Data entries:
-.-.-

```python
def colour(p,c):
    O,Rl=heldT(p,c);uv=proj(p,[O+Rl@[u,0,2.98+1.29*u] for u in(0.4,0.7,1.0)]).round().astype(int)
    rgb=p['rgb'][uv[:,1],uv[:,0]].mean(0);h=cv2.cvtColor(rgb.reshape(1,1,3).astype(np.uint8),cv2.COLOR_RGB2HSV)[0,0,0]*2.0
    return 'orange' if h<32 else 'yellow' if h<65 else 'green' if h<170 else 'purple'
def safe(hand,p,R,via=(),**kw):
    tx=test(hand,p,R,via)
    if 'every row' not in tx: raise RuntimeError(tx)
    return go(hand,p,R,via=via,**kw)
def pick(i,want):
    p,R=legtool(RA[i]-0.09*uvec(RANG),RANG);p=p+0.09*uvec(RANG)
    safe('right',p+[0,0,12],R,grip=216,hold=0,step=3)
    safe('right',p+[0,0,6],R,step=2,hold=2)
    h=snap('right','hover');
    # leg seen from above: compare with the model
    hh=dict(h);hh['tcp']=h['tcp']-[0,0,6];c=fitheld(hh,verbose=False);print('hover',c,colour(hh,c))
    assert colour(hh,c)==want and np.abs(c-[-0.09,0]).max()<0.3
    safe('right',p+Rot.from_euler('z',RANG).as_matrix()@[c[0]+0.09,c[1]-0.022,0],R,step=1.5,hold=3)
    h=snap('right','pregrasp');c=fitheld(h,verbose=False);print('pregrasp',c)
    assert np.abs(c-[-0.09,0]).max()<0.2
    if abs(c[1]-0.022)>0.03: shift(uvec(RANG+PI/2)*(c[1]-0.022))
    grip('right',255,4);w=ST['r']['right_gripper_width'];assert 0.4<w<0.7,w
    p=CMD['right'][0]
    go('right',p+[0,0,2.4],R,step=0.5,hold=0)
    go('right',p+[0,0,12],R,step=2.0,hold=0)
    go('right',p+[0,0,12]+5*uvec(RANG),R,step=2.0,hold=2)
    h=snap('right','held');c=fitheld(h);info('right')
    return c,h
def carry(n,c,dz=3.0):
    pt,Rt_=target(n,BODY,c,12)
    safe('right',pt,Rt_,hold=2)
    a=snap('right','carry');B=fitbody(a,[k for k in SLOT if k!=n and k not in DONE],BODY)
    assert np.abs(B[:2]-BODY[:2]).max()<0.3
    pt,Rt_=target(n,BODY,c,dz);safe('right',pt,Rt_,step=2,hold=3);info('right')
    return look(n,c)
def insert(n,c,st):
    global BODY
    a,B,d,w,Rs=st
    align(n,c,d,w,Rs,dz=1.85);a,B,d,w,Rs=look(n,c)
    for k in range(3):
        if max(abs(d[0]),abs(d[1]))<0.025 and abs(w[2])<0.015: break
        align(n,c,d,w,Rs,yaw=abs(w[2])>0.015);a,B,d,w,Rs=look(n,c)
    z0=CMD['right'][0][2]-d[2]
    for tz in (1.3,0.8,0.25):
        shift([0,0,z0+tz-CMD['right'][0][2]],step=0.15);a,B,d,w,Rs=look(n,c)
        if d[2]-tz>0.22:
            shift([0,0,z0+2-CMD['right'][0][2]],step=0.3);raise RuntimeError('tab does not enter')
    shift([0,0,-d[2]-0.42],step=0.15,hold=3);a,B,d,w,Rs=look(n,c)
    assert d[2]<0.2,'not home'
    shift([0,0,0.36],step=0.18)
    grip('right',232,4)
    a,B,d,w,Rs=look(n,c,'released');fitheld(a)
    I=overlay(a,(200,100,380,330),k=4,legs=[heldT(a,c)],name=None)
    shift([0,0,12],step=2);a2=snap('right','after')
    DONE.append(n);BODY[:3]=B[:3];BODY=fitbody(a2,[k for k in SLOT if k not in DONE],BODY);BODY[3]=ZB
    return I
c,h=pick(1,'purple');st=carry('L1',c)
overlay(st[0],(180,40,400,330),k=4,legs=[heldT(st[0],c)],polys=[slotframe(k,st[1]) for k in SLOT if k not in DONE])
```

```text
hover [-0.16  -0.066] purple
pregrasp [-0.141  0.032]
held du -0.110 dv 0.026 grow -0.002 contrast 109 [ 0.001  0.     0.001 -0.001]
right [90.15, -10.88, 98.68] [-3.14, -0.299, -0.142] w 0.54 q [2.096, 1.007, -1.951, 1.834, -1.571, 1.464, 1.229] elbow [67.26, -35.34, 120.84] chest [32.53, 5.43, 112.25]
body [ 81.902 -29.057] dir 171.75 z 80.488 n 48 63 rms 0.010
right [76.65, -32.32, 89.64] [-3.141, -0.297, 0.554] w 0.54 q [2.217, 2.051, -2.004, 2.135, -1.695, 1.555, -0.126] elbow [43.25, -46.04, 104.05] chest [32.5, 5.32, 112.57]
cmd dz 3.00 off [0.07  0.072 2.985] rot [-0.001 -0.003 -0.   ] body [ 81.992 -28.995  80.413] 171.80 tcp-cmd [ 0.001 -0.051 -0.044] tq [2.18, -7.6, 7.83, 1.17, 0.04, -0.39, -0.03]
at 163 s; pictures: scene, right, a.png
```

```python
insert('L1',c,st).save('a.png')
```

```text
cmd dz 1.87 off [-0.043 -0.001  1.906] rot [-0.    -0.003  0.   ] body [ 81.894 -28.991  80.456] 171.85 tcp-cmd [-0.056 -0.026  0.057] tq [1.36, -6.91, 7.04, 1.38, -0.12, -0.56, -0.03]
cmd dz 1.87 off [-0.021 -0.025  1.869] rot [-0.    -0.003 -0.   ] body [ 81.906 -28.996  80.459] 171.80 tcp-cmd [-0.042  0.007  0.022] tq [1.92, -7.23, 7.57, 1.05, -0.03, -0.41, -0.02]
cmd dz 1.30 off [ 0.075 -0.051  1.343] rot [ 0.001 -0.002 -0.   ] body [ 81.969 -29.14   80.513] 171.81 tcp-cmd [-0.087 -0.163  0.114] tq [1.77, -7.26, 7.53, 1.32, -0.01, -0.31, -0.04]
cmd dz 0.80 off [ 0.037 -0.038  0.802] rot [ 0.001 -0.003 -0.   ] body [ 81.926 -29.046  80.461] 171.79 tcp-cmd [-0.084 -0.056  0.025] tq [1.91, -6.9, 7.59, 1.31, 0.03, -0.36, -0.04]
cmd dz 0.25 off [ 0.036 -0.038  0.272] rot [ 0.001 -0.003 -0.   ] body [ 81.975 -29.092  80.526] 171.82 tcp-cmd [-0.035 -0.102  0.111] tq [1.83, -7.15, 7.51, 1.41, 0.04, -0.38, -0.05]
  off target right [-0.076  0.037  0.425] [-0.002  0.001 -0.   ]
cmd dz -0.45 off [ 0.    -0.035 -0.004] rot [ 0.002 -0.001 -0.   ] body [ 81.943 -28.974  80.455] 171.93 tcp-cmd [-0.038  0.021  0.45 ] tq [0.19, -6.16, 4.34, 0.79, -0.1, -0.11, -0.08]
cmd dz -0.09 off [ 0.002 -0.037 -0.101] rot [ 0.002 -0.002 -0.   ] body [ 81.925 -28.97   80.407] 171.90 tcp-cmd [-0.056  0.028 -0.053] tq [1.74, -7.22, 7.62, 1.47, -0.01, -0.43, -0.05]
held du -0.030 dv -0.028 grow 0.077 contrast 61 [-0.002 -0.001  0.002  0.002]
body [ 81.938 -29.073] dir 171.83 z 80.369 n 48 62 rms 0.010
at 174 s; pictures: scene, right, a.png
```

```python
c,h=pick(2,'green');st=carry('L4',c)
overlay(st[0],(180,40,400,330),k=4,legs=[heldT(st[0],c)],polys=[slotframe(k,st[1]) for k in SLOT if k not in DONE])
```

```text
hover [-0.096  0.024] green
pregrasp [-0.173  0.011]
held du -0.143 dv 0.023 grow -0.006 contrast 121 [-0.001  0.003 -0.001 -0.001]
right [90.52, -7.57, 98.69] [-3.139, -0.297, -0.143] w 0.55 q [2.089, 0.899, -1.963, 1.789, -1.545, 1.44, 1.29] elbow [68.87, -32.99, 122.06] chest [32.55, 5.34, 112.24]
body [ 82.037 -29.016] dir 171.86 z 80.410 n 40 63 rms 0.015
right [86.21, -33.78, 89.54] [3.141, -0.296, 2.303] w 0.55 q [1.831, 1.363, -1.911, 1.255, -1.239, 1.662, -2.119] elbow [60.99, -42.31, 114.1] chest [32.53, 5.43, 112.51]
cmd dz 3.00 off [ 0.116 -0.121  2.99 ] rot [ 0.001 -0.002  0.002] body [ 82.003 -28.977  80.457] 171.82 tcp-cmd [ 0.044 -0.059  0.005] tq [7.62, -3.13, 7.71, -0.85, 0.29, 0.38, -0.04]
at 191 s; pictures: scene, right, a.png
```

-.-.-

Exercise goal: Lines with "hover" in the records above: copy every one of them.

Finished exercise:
    h=snap('right','hover');
    hh=dict(h);hh['tcp']=h['tcp']-[0,0,6];c=fitheld(hh,verbose=False);print('hover',c,colour(hh,c))
hover [-0.16  -0.066] purple
hover [-0.096  0.024] green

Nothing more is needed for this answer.